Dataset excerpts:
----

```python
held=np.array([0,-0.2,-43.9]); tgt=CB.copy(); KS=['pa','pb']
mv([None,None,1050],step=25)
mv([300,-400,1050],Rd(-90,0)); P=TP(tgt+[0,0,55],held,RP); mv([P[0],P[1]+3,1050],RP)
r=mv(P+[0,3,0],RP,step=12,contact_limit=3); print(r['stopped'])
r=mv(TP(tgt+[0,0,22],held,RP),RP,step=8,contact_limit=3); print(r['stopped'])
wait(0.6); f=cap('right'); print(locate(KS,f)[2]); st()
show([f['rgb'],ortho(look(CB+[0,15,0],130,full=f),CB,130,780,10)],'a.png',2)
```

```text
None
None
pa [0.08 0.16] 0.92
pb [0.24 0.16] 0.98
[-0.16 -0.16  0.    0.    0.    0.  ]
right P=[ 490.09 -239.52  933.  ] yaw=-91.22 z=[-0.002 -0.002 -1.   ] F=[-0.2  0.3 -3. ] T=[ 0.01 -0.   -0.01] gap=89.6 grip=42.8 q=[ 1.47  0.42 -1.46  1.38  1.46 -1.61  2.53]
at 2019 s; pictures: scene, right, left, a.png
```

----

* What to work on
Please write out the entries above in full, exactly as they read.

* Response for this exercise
```python
held=np.array([0,-0.2,-43.9]); tgt=CB.copy(); KS=['pa','pb']
mv([None,None,1050],step=25)
mv([300,-400,1050],Rd(-90,0)); P=TP(tgt+[0,0,55],held,RP); mv([P[0],P[1]+3,1050],RP)
r=mv(P+[0,3,0],RP,step=12,contact_limit=3); print(r['stopped'])
r=mv(TP(tgt+[0,0,22],held,RP),RP,step=8,contact_limit=3); print(r['stopped'])
wait(0.6); f=cap('right'); print(locate(KS,f)[2]); st()
show([f['rgb'],ortho(look(CB+[0,15,0],130,full=f),CB,130,780,10)],'a.png',2)
```

```text
None
None
pa [0.08 0.16] 0.92
pb [0.24 0.16] 0.98
[-0.16 -0.16  0.    0.    0.    0.  ]
right P=[ 490.09 -239.52  933.  ] yaw=-91.22 z=[-0.002 -0.002 -1.   ] F=[-0.2  0.3 -3. ] T=[ 0.01 -0.   -0.01] gap=89.6 grip=42.8 q=[ 1.47  0.42 -1.46  1.38  1.46 -1.61  2.53]
at 2019 s; pictures: scene, right, left, a.png
```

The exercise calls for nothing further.